According to the Small Arms Survey, as many as 7 million people around the world over the last decade could be living with firearm injuries in settings outside of armed conflicts. In the US, estimates point to three to six non-lethal victims per fatality. Injuries, moreover, often mask so-called "slow homicides," recorded as different types of morbidity (such as infection), but in reality originally caused by gun violence months or even years earlier.

Psychological effects are likewise grim, under-reported and widespread. In the case of our city, though homicides have fallen over 70 percent in the last decade -- a precipitous, historic drop sometimes referred to as the "São Paulo miracle" -- recent polls suggest that the vast majority of people actually think "violence" has increased -- armed robbery being a major culprit. According to a recent victimization poll, more than half of all Brazilians are "very afraid" of being killed, and almost a third believes they could be murdered in the next 12 months.

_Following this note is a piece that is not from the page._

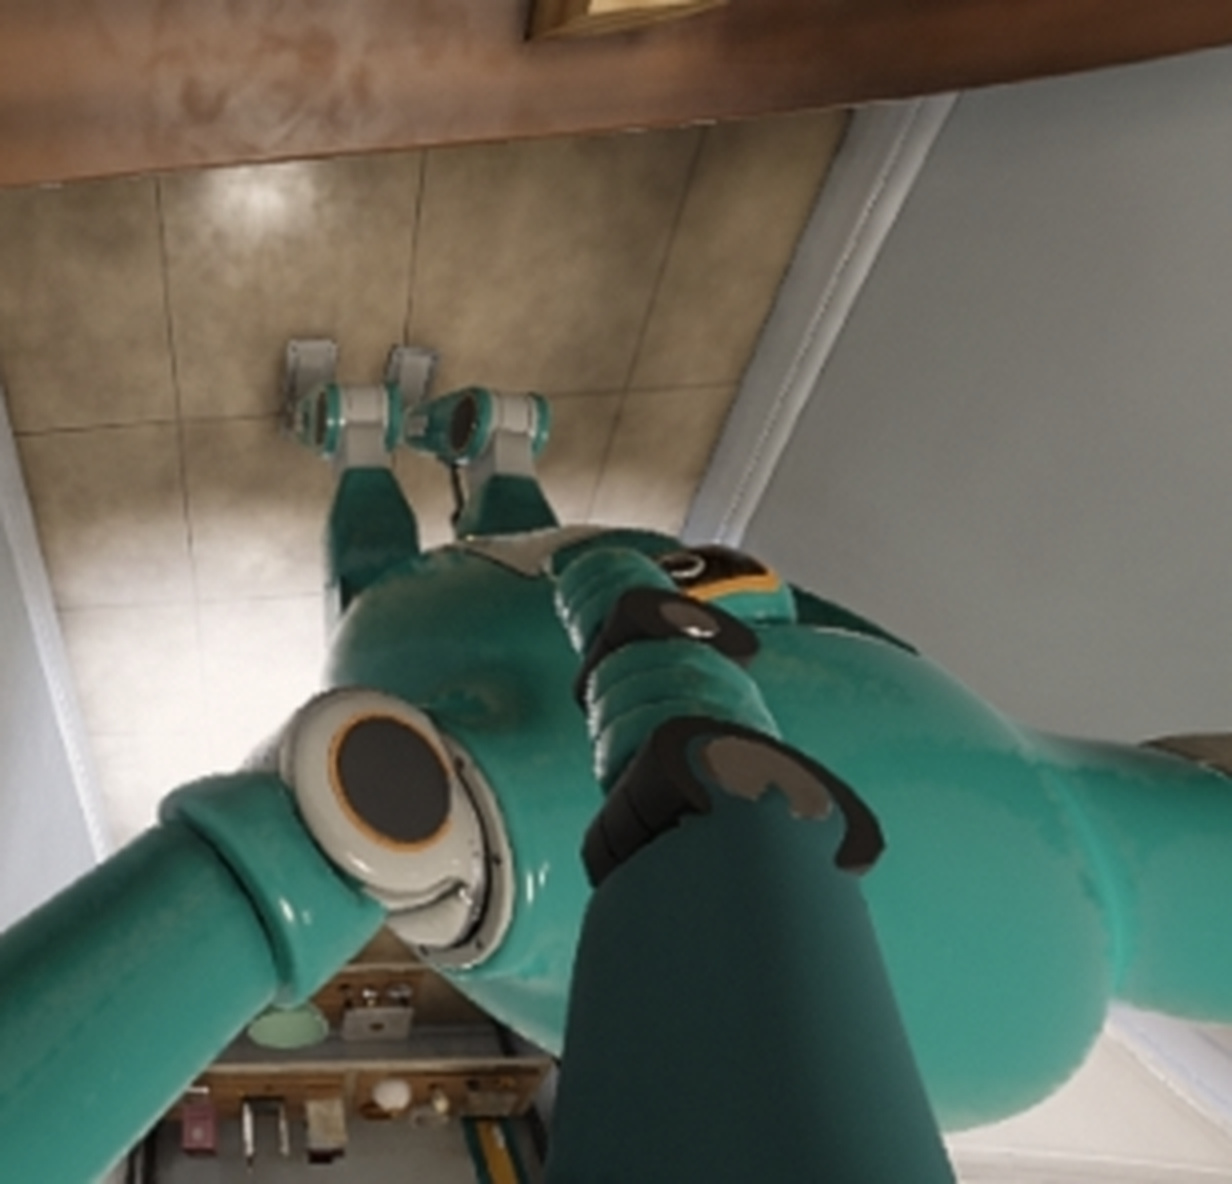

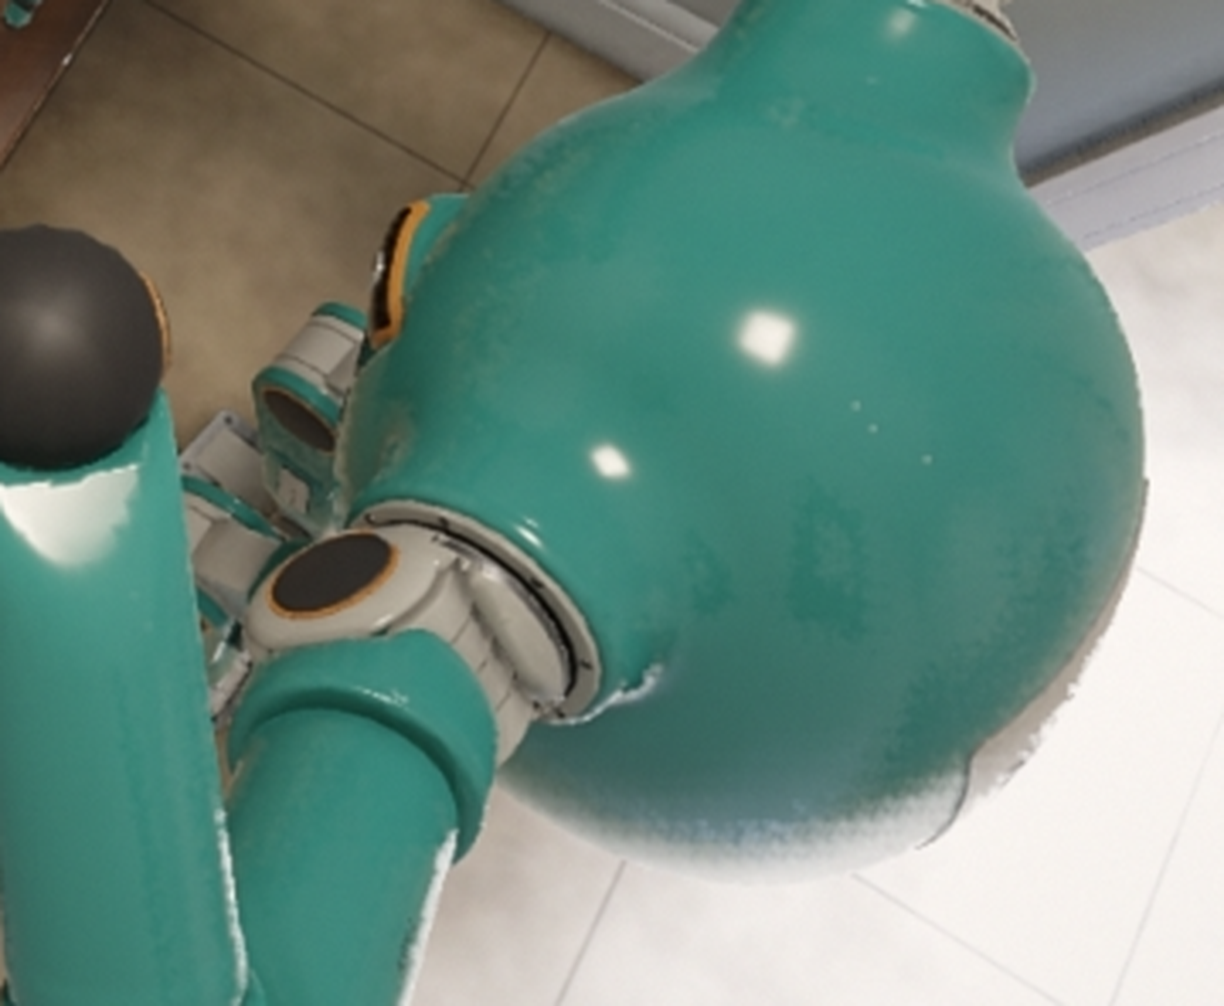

These psychological effects should not be ignored, as noted by Ashkenazi, "guns do not need to be fired to be effective... provided the willingness of the user to actually fire the weapon has been established." In the national psyche of Brazil, and most of Latin America and the Caribbean, said willingness is firmly established, either through personal experience or ubiquitous media coverage of violent crime.

Quite clearly, certainly in the Americas but also most of the world, firearms should be the principal focus for those attempting to curb violence through better safety, regulation and control of its 'tools'. If indeed guns "kill and injure more on a daily basis worldwide than any other type of technology developed by humans to harm other humans", attention from civil society and governments alike should be commensurate.